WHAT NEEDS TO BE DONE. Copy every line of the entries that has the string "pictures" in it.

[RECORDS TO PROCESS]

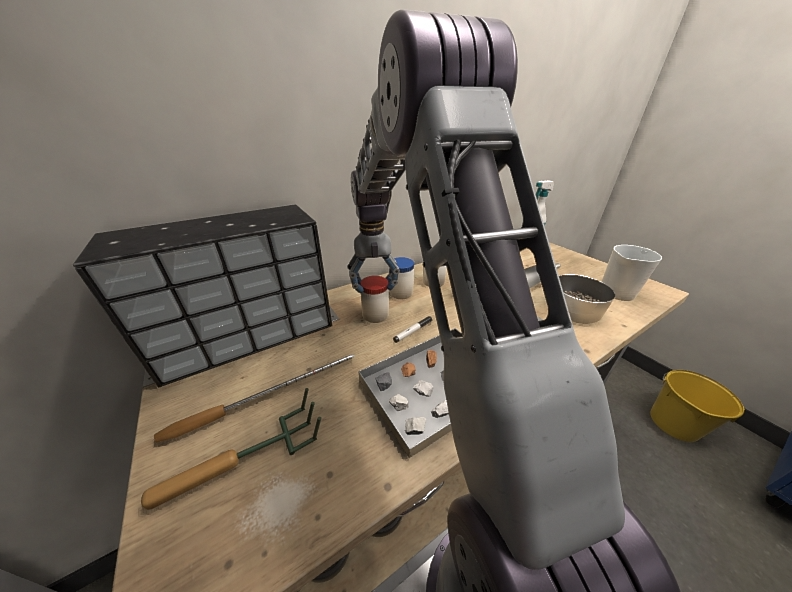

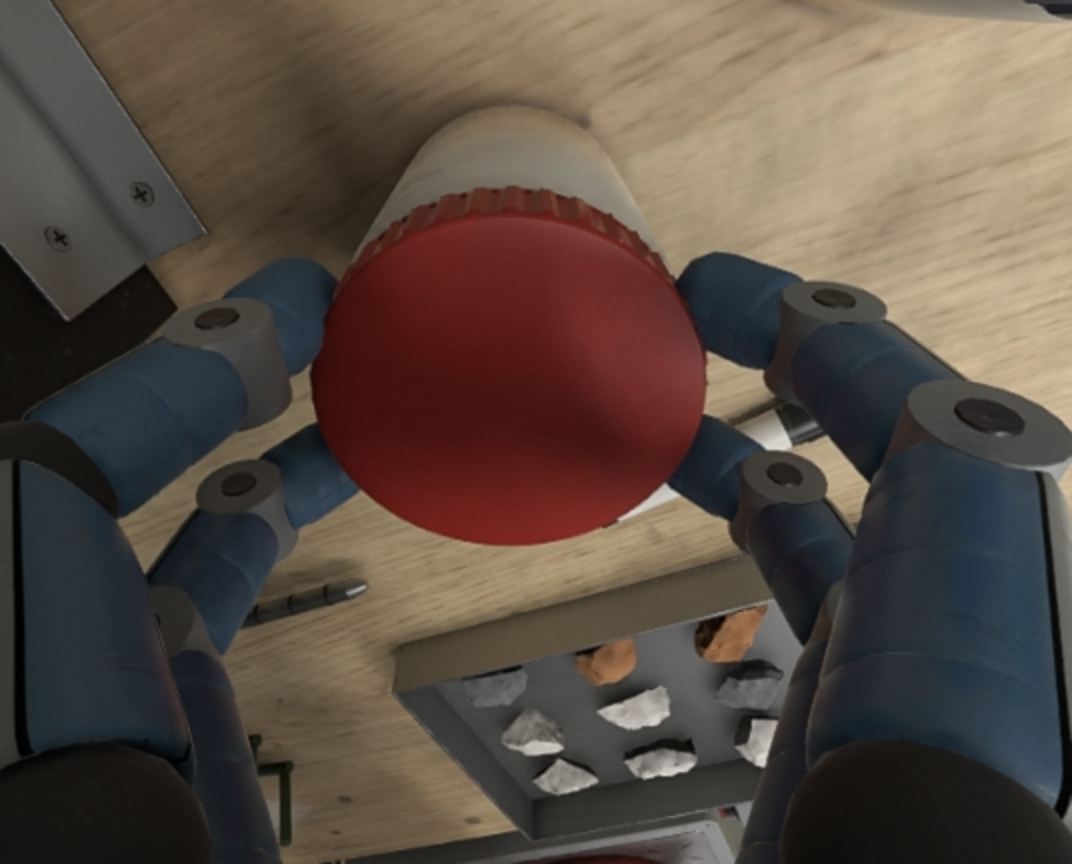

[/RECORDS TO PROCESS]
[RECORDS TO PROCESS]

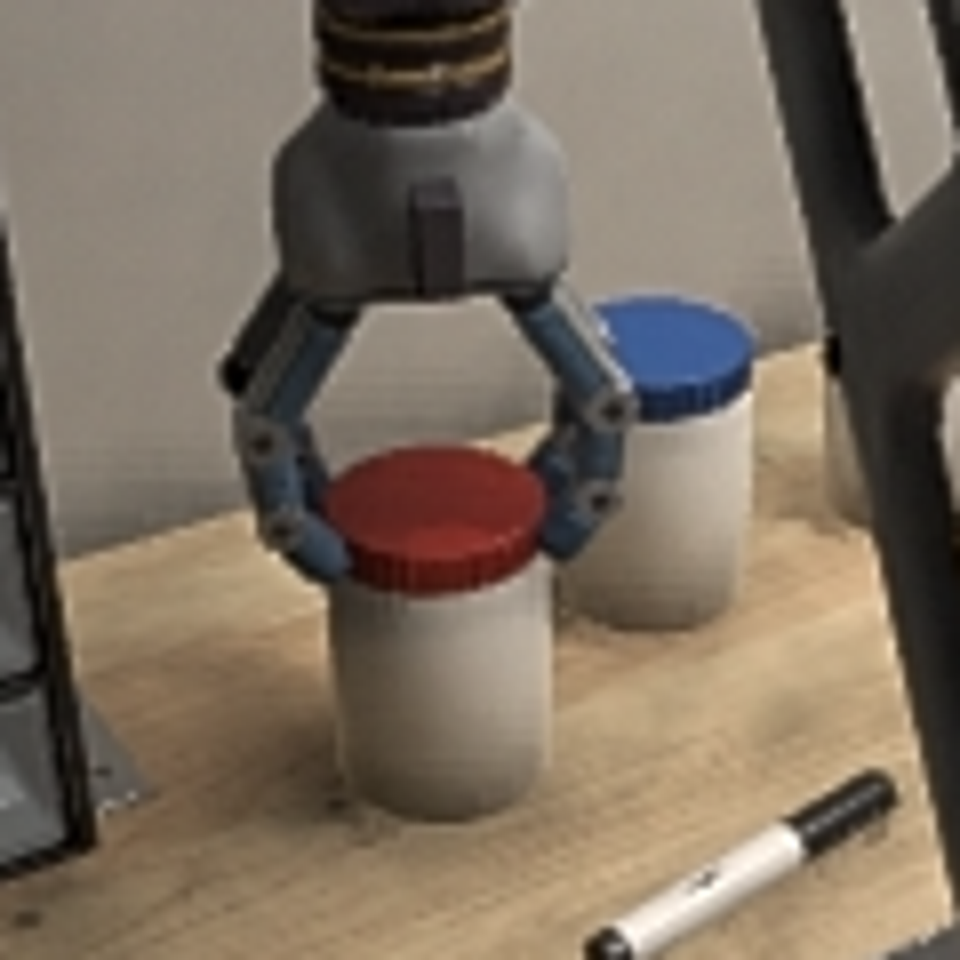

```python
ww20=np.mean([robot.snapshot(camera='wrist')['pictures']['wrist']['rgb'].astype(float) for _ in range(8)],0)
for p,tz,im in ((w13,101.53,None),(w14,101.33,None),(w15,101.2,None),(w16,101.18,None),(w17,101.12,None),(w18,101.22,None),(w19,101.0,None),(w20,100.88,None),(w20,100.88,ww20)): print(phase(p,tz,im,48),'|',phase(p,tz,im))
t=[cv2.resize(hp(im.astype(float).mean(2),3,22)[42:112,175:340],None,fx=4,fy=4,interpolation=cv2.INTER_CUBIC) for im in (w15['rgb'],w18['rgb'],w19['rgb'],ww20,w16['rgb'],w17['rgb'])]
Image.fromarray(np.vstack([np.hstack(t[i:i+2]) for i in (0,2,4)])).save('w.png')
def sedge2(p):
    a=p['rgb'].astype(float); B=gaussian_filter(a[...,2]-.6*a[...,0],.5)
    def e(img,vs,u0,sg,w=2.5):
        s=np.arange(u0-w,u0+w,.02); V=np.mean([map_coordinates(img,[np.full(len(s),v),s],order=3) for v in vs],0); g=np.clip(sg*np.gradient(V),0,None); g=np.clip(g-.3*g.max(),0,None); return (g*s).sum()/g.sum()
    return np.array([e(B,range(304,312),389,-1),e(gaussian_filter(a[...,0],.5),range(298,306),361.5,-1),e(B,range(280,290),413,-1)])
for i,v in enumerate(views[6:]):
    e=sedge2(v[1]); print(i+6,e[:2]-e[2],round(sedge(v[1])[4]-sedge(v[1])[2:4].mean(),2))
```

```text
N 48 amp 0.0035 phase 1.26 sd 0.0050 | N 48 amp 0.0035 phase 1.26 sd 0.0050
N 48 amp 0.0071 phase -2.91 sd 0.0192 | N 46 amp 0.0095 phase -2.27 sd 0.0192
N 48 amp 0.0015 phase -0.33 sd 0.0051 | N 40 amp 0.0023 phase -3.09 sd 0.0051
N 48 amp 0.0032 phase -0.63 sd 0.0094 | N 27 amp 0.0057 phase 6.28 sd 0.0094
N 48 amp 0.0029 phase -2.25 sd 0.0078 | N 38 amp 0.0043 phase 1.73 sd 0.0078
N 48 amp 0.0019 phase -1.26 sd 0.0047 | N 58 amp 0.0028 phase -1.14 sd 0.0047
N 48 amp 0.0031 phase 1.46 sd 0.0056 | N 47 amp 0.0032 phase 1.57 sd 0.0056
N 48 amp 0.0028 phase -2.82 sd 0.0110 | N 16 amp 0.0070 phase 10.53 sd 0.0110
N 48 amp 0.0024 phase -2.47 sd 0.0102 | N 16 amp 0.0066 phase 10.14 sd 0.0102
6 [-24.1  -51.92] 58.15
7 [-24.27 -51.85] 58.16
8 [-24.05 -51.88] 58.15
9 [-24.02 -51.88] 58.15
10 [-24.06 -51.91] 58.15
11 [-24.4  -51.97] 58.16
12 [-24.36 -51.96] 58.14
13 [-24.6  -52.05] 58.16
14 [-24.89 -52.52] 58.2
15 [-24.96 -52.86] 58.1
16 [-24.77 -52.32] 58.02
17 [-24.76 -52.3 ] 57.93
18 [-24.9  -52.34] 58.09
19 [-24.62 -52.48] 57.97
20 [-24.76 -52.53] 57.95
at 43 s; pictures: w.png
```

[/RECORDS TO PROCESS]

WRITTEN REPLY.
ww20=np.mean([robot.snapshot(camera='wrist')['pictures']['wrist']['rgb'].astype(float) for _ in range(8)],0)
at 43 s; pictures: w.png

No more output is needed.